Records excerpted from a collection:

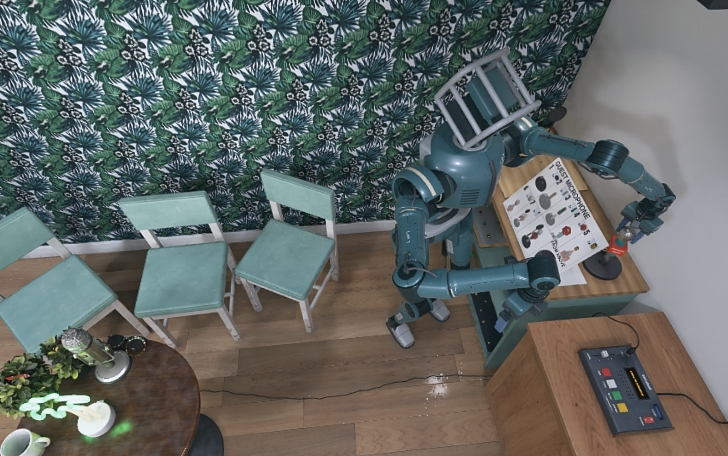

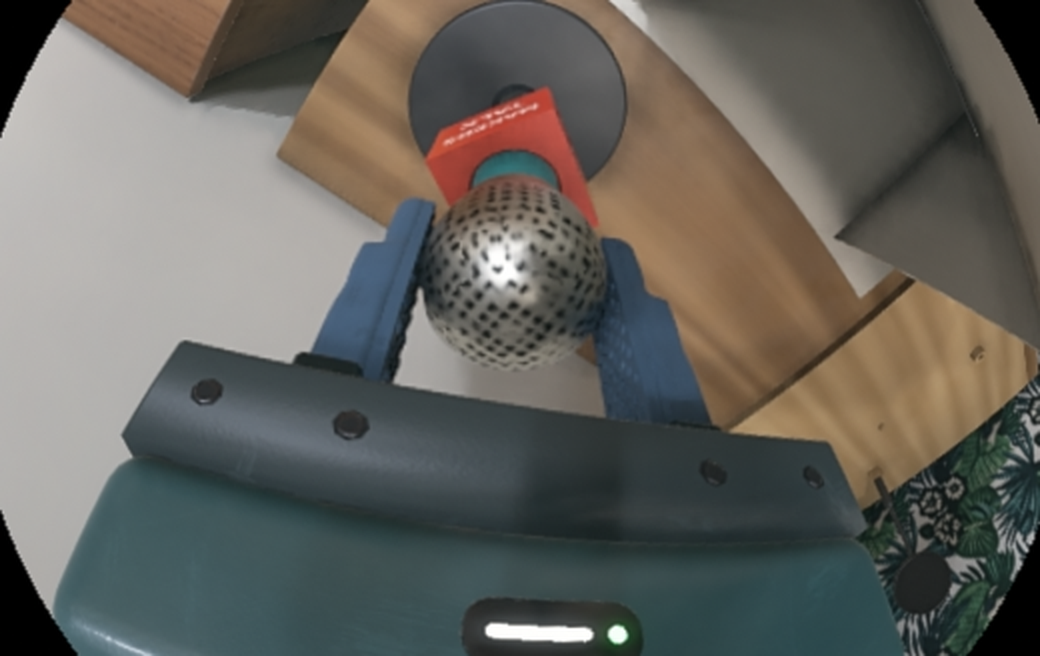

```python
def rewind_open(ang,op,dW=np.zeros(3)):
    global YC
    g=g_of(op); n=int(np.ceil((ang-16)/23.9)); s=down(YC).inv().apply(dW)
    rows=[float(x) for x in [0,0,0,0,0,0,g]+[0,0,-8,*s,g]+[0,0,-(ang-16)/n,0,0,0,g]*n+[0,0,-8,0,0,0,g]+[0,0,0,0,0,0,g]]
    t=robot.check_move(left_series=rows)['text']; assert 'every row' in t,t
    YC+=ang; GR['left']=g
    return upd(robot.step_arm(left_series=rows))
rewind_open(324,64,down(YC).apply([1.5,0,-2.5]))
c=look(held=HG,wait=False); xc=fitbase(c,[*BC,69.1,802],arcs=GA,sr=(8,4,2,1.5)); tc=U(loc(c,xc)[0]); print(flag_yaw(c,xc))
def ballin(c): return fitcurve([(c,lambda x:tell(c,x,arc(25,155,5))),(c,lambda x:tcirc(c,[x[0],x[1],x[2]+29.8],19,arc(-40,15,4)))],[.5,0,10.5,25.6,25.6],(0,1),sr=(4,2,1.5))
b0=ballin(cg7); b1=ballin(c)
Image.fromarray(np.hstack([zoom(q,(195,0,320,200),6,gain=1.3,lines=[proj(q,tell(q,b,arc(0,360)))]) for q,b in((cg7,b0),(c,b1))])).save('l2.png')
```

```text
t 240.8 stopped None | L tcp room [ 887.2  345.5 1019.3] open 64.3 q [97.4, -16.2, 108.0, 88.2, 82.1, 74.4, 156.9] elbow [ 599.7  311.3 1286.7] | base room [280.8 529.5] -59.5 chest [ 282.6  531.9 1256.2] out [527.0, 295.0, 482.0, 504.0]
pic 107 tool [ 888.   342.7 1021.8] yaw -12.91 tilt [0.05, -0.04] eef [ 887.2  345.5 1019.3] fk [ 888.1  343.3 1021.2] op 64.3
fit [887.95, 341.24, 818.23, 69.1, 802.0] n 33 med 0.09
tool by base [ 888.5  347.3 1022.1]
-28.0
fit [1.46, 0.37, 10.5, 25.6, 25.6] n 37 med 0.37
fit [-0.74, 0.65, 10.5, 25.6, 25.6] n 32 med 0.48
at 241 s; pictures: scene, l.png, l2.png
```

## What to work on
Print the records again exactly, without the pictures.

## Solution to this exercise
```python
def rewind_open(ang,op,dW=np.zeros(3)):
    global YC
    g=g_of(op); n=int(np.ceil((ang-16)/23.9)); s=down(YC).inv().apply(dW)
    rows=[float(x) for x in [0,0,0,0,0,0,g]+[0,0,-8,*s,g]+[0,0,-(ang-16)/n,0,0,0,g]*n+[0,0,-8,0,0,0,g]+[0,0,0,0,0,0,g]]
    t=robot.check_move(left_series=rows)['text']; assert 'every row' in t,t
    YC+=ang; GR['left']=g
    return upd(robot.step_arm(left_series=rows))
rewind_open(324,64,down(YC).apply([1.5,0,-2.5]))
c=look(held=HG,wait=False); xc=fitbase(c,[*BC,69.1,802],arcs=GA,sr=(8,4,2,1.5)); tc=U(loc(c,xc)[0]); print(flag_yaw(c,xc))
def ballin(c): return fitcurve([(c,lambda x:tell(c,x,arc(25,155,5))),(c,lambda x:tcirc(c,[x[0],x[1],x[2]+29.8],19,arc(-40,15,4)))],[.5,0,10.5,25.6,25.6],(0,1),sr=(4,2,1.5))
b0=ballin(cg7); b1=ballin(c)
Image.fromarray(np.hstack([zoom(q,(195,0,320,200),6,gain=1.3,lines=[proj(q,tell(q,b,arc(0,360)))]) for q,b in((cg7,b0),(c,b1))])).save('l2.png')
```

```text
t 240.8 stopped None | L tcp room [ 887.2  345.5 1019.3] open 64.3 q [97.4, -16.2, 108.0, 88.2, 82.1, 74.4, 156.9] elbow [ 599.7  311.3 1286.7] | base room [280.8 529.5] -59.5 chest [ 282.6  531.9 1256.2] out [527.0, 295.0, 482.0, 504.0]
pic 107 tool [ 888.   342.7 1021.8] yaw -12.91 tilt [0.05, -0.04] eef [ 887.2  345.5 1019.3] fk [ 888.1  343.3 1021.2] op 64.3
fit [887.95, 341.24, 818.23, 69.1, 802.0] n 33 med 0.09
tool by base [ 888.5  347.3 1022.1]
-28.0
fit [1.46, 0.37, 10.5, 25.6, 25.6] n 37 med 0.37
fit [-0.74, 0.65, 10.5, 25.6, 25.6] n 32 med 0.48
at 241 s; pictures: scene, l.png, l2.png
```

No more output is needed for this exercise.